9.04.2020 12:14
Quelle: schweizerbauer.ch - blu
Milchmarkt
Milchproduktion sinkt nicht weiter
2019 nahmen die Milcheinlieferungen deutlich ab. Gemäss TSM Treuhand war die Produktion seit 12 Jahren nie mehr so tief. Im Januar 2020 blieb ein weiterer Rückgang aus.

In der Schweiz ist Milchproduktion seit August 2018 rückläufig. Lediglich im Juni 2019 lag die Produktion minim über dem Vorjahreswert. 

2019: -1,6%

Mit 3‘399‘271 Tonnen produzierter und in Verkehr gebrachter Milch wurde 2019 die Marke von 3.4 Mio. Tonnen knapp verfehlt. Gegenüber 2018 nahm die Produktion um 1.6 Prozent oder 55‘157 Tonnen ab.

Gemäss TSM lieferten die Schweizer Milchproduzenten letztmals im Jahr 2007 mit 3‘260‘088 Tonnen Milch noch weniger Milch ab. Damals bestand noch das System der Milchkontingentierung, welches per 30. April 2009 aufgehoben wurde.

213 Tonnen mehr

Im Januar 2020 blieb ein weiterer Rückgang aus.
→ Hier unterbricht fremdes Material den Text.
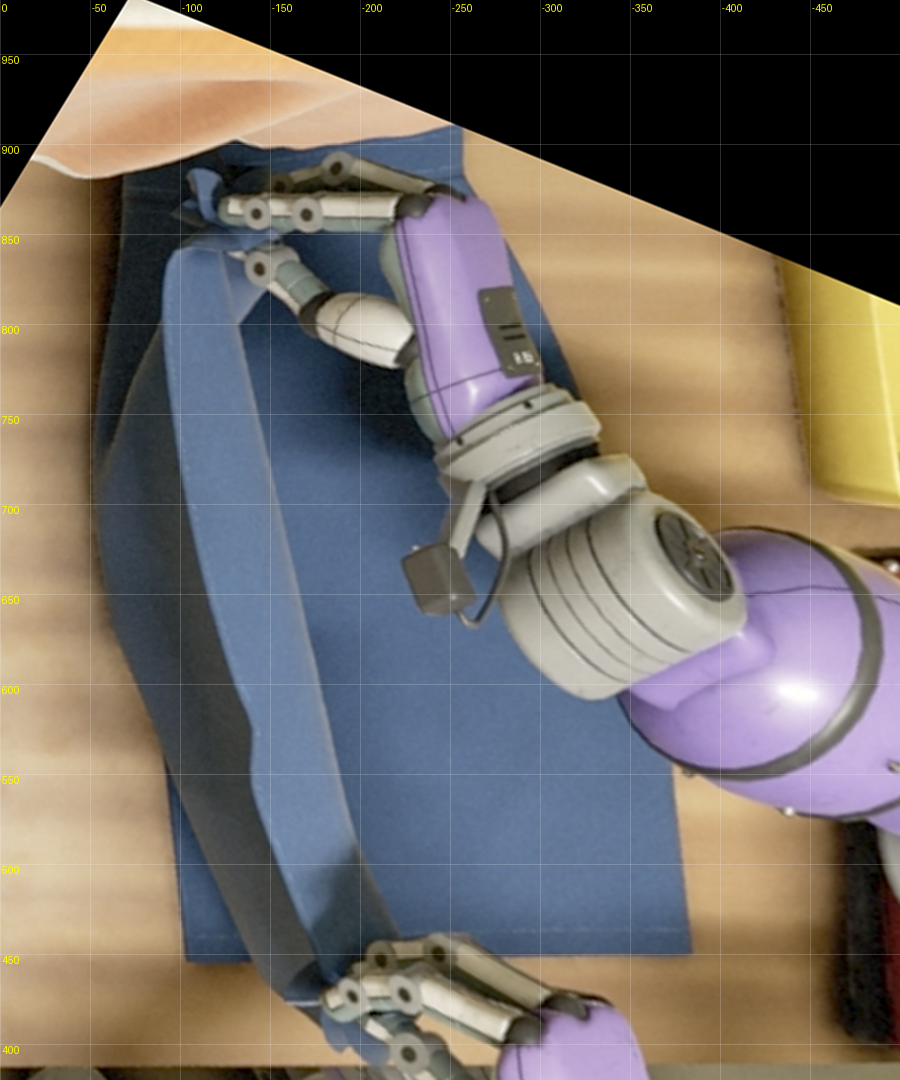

Dies geht aus der jüngsten Milchstatistik der TSM hervor. Die Einlieferungen sind aber weniger stark gestiegen als prognostiziert.

Die TSM erwartete eine leichte Zunahme von 0.3 Prozent. Im Januar wurden 286'931 Tonnen Milch produziert, das sind 0.1 Prozent oder 213 Tonnen mehr als im Vorjahresmonat. Im Vergleich zum Januar 2018 bedeutet dies aber eine Abnahme von 14‘598 Tonnen oder minus 4.8 Prozent.  

Im Februar eine Zunahme erwartet

Für den Februar geht die Prognose von dbmilch.ch von einer steigenden Produktion aus. Die Einlieferungen sollen um 4 Prozent über dem Vorjahreswert zu liegen kommen. 2020 ist aber ein Schaltjahr, der Februar wies 29 Tage auf. Bereinigt auf 28 Tage, wird eine Zunahme der Einlieferungen von 0,5 Prozent erwartet.

Der Produktionstrend von BO Butter für den März 2020 weist auf eine gleichbleibende Erzeugung hin.